Different effect sizes used in statistics/psychometrics or machine learning; what should this researcher do?

Tony Lee writes:

One of my research projects is to conduct a meta-analysis by synthesizing the effect sizes of those studies that employed machine/deep learning to predict personality scores. Meanwhile, the obtained (mean) effect size should be compared to the effect sizes of studies derived from conventional psychological assessment.

As you know, in statistics, there are several commonly used effect sizes such as Pearson’s r or Cohen’s d, among many others. Yet studies in machine (deep) learning often use very different metrics to evaluate performance (i.e., accuracy/AUC-ROC/F1/kappa for binary classification problems, loss functions like MAE/MSE/RMSE for regression problems).

Now the question arises: Is there a convergent effect size that we can use to measure globally across different performance metrics in ML/DL studies? Or is it possible (or reasonable) to convert the performance metrics used in ML into, say, Pearson’s correlation coefficient?

I’ve read some papers and also searched extensively the information, but the solutions are either not satisfying or not appropriately addressed. For examples, some suggest to convert AUC-ROC into r (for binary classification problems, but this does not work for regression problem). Convert MAE/MSE/RMSE into r seems to be mathematically feasible, is that right?

My ultimate goal is to find a global effect size estimator that allows me to cross-compare these performance metrics.

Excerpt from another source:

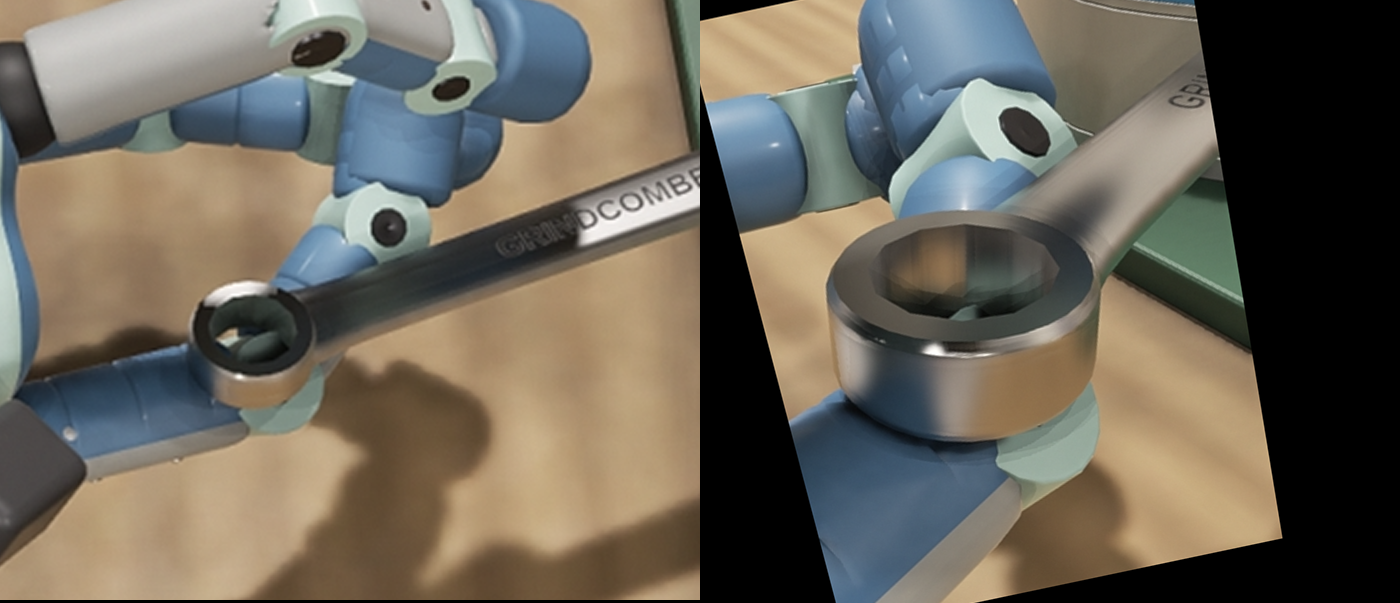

David Powers once wrote a paper on ML evaluation using concept like Informedness and Markedness (2007). Rama Ramakrishnan also wrote a blog on something similar. I wonder if this could be a solution to my problem? I am also considering Matthew’s Correlation Coefficient as potential effect size estimator for classification problem and Pearson’ r for regression problem (then the two can be cross-compared), but I am not certain to what extent it covers different types of ML/DL performance metrics.

My reply: I’d think that just about any performance metric would work, but since you get to choose, I suggest you choose something that makes sense for your application. I don’t like things like AUC-ROC because they seem more like mathematical definitions with no clear applied interpretation. So, I’m not really offering an answer to Lee’s question; I’m just suggesting a direction for him to go.

9 thoughts on “Different effect sizes used in statistics/psychometrics or machine learning; what should this researcher do?

  1. There is no theoretical reason much less requirement for using only one effect size metric. Different metrics tell different stories. Given that, why not use multiple metrics?

  2. It occurs to me that the essence of Cohen’s _d_ is (Y-estimate – Y-actual)/Scale-factor. (You could square this to get rid of the sign and summarize it across the test sample.

    The model will define Y-estimate and Y-actual come from the test sample, so the key is to pick an appropriate scale factor.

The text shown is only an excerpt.